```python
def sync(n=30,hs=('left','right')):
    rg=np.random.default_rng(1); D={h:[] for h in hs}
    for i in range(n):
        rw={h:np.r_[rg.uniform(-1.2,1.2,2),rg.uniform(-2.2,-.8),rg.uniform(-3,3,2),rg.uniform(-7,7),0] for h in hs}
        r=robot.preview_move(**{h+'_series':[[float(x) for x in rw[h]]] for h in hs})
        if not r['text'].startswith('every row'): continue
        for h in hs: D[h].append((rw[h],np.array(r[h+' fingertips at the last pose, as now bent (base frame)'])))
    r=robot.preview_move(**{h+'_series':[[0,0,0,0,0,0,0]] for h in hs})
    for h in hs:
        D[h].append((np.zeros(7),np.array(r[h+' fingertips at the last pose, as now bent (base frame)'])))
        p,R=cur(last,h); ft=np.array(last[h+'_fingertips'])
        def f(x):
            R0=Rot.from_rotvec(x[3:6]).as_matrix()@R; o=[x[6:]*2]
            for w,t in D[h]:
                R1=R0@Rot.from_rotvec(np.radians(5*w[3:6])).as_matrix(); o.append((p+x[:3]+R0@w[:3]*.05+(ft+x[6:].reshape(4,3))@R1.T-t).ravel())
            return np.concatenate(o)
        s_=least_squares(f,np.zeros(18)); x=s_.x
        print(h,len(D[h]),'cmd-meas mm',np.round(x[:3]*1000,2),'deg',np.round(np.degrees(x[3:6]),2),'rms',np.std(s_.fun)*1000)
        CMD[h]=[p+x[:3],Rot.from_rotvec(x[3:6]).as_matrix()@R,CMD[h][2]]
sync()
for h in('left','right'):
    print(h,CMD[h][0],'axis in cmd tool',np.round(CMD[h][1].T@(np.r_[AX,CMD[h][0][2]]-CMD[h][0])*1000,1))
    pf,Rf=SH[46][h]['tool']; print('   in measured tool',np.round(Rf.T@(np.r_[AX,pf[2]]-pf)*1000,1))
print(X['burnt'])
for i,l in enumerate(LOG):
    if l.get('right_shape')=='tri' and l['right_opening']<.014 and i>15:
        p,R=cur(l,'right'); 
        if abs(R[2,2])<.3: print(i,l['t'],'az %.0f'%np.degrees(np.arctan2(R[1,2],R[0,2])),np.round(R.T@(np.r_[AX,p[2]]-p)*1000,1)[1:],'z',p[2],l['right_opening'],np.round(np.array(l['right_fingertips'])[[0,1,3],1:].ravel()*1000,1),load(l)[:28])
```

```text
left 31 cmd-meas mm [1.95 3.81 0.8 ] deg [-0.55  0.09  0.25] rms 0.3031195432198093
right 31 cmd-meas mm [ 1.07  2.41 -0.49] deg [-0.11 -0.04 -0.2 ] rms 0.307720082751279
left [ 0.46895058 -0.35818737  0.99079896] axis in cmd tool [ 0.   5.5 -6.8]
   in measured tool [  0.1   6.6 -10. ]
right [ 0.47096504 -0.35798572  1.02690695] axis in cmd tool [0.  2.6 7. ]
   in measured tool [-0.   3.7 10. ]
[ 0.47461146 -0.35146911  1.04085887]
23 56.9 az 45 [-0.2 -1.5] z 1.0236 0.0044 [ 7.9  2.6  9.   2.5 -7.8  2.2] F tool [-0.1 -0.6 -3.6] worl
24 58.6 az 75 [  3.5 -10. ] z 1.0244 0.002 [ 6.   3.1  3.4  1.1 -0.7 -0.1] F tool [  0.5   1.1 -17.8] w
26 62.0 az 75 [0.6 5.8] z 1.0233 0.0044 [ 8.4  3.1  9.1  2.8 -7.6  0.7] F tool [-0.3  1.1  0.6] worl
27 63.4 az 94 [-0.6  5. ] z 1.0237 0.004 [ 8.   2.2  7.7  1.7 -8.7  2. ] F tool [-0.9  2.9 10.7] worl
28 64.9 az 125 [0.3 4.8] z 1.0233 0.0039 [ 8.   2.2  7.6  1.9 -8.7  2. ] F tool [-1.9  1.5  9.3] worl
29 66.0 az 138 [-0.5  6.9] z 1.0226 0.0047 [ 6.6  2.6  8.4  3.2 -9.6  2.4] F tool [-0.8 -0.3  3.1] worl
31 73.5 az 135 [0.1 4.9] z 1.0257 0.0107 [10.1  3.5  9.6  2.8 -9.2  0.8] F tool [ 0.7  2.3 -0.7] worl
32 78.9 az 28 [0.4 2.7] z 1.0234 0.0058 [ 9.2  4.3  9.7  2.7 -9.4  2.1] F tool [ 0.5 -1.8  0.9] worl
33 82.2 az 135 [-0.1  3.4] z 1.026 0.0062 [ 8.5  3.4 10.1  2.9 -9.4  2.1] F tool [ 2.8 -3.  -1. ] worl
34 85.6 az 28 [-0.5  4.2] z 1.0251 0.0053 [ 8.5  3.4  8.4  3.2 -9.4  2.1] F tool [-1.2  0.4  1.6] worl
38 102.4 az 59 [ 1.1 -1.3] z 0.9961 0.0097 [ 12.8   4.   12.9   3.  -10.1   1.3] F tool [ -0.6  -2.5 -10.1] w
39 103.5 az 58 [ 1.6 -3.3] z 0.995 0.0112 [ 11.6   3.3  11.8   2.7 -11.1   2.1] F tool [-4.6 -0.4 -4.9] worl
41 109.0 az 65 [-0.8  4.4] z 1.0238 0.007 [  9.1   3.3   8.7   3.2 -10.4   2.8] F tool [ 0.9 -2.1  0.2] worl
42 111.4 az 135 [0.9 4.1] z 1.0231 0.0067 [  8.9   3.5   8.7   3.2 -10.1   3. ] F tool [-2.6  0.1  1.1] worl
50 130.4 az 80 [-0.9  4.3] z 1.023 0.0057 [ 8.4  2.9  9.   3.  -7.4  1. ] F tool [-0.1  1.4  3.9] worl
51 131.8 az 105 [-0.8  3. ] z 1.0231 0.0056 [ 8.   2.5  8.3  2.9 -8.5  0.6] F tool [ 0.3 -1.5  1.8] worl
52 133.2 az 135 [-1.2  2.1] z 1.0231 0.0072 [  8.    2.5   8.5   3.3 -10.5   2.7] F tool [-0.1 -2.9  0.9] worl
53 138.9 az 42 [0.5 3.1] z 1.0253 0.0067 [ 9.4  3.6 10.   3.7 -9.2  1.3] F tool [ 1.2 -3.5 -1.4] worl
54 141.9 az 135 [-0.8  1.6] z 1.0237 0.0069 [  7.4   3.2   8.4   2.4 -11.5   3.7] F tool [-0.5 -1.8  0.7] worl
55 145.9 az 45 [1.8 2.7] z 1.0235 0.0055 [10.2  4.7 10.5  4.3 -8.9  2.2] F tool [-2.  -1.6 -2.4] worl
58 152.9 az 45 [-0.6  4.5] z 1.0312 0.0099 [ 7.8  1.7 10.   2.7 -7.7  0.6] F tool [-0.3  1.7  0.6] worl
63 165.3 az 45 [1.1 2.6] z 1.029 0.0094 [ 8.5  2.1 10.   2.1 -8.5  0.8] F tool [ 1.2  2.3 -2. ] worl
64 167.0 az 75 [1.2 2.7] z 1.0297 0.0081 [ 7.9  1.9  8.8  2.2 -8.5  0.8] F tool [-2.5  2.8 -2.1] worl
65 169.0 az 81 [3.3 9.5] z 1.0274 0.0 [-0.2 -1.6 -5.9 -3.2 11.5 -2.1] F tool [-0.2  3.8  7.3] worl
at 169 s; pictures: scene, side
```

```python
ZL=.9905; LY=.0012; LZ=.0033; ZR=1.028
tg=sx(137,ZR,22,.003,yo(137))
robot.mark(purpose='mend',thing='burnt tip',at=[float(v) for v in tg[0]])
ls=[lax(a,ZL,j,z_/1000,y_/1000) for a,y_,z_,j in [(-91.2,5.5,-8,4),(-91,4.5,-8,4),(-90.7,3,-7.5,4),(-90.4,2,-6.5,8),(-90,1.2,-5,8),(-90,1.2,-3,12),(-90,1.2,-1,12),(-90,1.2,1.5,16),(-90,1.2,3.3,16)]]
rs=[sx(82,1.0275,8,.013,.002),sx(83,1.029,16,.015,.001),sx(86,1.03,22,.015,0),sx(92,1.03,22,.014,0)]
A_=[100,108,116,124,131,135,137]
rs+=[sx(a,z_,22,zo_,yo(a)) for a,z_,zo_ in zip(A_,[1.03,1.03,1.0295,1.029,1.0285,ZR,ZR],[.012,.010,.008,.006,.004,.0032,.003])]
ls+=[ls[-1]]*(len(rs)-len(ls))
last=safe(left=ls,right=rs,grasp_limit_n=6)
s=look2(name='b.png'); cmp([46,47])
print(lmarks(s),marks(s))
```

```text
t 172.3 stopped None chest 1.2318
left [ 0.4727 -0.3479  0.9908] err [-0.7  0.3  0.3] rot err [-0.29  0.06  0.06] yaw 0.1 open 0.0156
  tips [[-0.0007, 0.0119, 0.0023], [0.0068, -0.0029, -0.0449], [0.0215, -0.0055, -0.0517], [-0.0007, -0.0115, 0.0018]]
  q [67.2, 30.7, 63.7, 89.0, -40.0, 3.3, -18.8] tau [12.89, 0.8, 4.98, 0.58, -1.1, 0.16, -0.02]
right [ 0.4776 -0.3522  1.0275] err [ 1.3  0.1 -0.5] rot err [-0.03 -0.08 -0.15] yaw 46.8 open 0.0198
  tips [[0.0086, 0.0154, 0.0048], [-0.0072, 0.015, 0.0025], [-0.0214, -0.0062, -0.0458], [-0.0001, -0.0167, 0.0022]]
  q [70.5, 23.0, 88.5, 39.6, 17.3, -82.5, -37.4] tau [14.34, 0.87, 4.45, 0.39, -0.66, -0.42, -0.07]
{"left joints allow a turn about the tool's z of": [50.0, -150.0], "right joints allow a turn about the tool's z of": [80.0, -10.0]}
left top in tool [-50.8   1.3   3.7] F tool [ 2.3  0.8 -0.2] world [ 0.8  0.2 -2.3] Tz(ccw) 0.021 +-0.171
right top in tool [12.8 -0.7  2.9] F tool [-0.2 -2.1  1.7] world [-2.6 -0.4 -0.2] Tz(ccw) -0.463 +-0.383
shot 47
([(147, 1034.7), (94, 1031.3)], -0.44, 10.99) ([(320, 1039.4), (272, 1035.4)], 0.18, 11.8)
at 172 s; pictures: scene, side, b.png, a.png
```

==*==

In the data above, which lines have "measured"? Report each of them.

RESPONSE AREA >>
    pf,Rf=SH[46][h]['tool']; print('   in measured tool',np.round(Rf.T@(np.r_[AX,pf[2]]-pf)*1000,1))
   in measured tool [  0.1   6.6 -10. ]
   in measured tool [-0.   3.7 10. ]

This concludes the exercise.